京都市内だけでも阿弥陀寺(上京区)のほか、信長が襲撃を受けた本能寺(中京区)は特に有名。
信長の後継者として世間的に印象づけたい羽柴秀吉が信長の葬儀を盛大にとり行い、菩提(ぼだい)寺とした大徳寺塔頭(たっちゅう)・総見院(北区、通常非公開)には信長の正室、帰蝶(濃姫)や側室、お鍋の墓ら一族の墓が並ぶ。
秀吉は清玉上人に信長の一周忌法要を依頼するが、政治的な宣伝に使われると読んだ上人は秀吉の依頼をはねつける。そうして建てられたのが総見院。遺灰も遺骨もない中、2体作った信長の木像うち一体を火葬にしたという。
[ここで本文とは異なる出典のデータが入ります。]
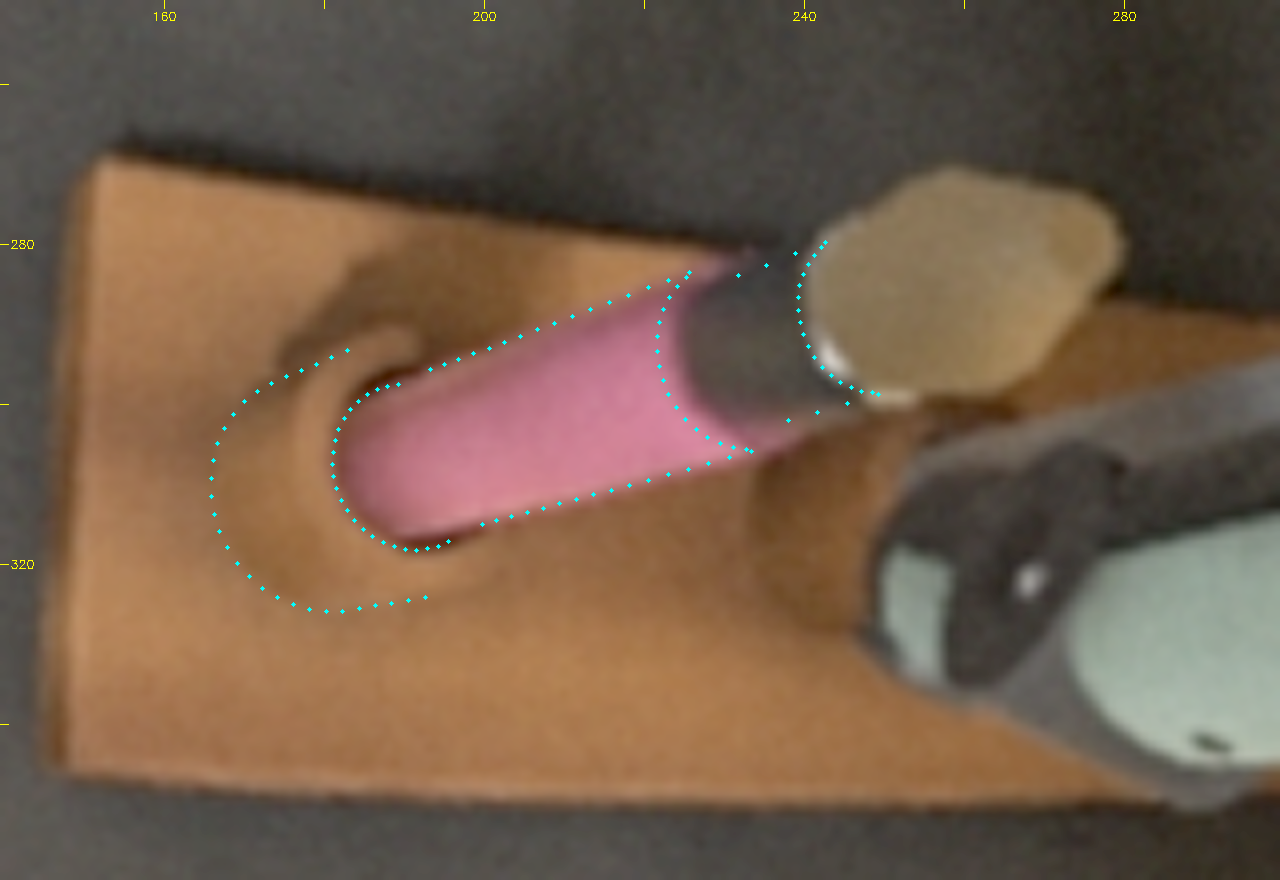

この後、秀吉は阿弥陀寺はこの仕返しとして、今出川大宮にあった阿弥陀寺を東約1・5キロの寺町通の現在地に縮小、移転させている。
このほか、信忠の菩提寺の大雲院(東山区、通常非公開)▽信長の乳母の菩提寺、妙心寺塔頭・玉鳳院(右京区、通常非公開)−など。全国的にみると信長の墓は相当数にのぼり、どれが本物かはまったくの不明である。